Georg Prochaska (sometimes also Juri, Jiří or Georgius Prochaska; Jiří Procháska; 10 April 1749 – 17 July 1820) was a Czech-Austrian anatomist, ophthalmologist, physiologist, writer and university professor. He wrote the first genuine textbook on physiology and created the concept of nerve conduction among other theories. He was a staunch promoter of the modern reflex theory.

==Life==
Prochaska was born on 10 April 1749 in Blížkovice in Bohemia, Habsburg monarchy. He studied medicine in Prague and Vienna, and from 1778 until 1791 was a professor of anatomy, physiology and ophthalmology at the University of Prague. In 1791 he succeeded Joseph Barth as professor of anatomy and ophthalmology at the University of Vienna.
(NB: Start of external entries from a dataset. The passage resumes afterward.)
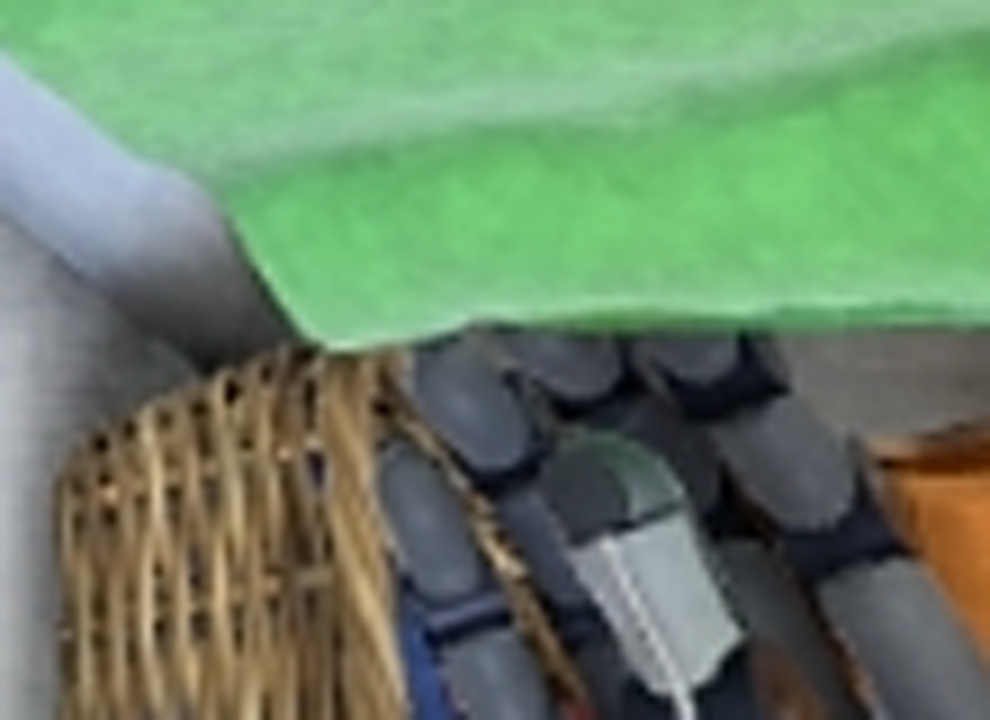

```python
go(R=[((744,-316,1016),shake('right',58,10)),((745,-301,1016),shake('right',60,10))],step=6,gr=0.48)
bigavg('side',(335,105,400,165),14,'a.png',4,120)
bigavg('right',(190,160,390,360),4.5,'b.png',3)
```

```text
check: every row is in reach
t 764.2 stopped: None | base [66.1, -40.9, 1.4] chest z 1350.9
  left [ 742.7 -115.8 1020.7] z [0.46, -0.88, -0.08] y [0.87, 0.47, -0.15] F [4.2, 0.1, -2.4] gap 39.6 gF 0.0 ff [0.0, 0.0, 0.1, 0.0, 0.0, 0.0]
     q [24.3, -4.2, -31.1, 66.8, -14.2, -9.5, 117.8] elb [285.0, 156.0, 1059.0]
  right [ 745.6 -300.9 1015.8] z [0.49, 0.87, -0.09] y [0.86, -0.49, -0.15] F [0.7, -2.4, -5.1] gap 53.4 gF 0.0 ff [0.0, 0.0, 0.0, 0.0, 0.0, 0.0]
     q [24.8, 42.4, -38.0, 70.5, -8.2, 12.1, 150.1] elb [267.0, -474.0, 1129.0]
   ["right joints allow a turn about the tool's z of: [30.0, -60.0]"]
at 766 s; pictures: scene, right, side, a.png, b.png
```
He died on 17 July 1820 in Vienna.

==Discoveries==
Prochaska was a pioneer in the field of neurophysiology, being remembered for developing a comprehensive theory of reflex action involving the concepts of "vis nervosa" and "sensorium commune". "Vis nervosa" was described as a latent nervous force possessed in the nerves, and the term sensorium commune was defined as the point of reflection between the sensory and motor nerves.
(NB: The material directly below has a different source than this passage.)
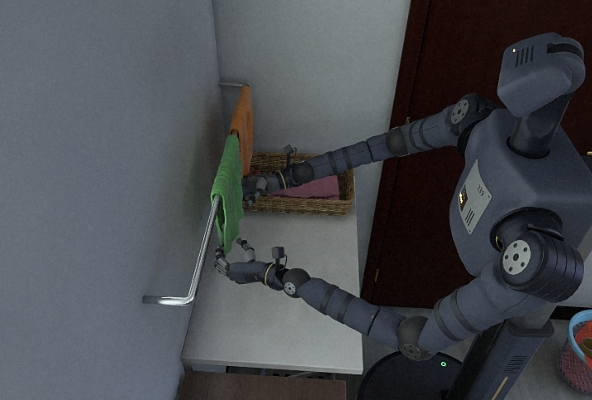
Prochaska used the term vis nervosa as a direct analogy to Isaac Newton's "vis gravitans", due to his belief that "vis nervosa" was an elemental form of energy, that could not be observed except through its effects such as reflexes and reflections, adhering to natural laws that could be described (as could Newton's theories of gravitation), but at the same time were unexplainable.

Prochaska described the "sensorium commune" as the core mechanism of the reflex. It involved the spinal cord, medulla oblongata and the basal ganglia, and had the ability to reflect sensory impressions into the motor nervous system by definite laws unique to itself, and also independent of consciousness. Prochaska demonstrated that reflex worked without a brain, but could not work without a spinal cord, and summarized that voluntary behavior was a brain function, while reflex was spinal-based.

One of Prochaska's better-known writings is Dissertation on the Functions of the Nervous System, a work that was later combined with John Augustus Unzer's The Principles of Physiology as one publication, being translated and edited by English physiologist Thomas Laycock (1812–1876).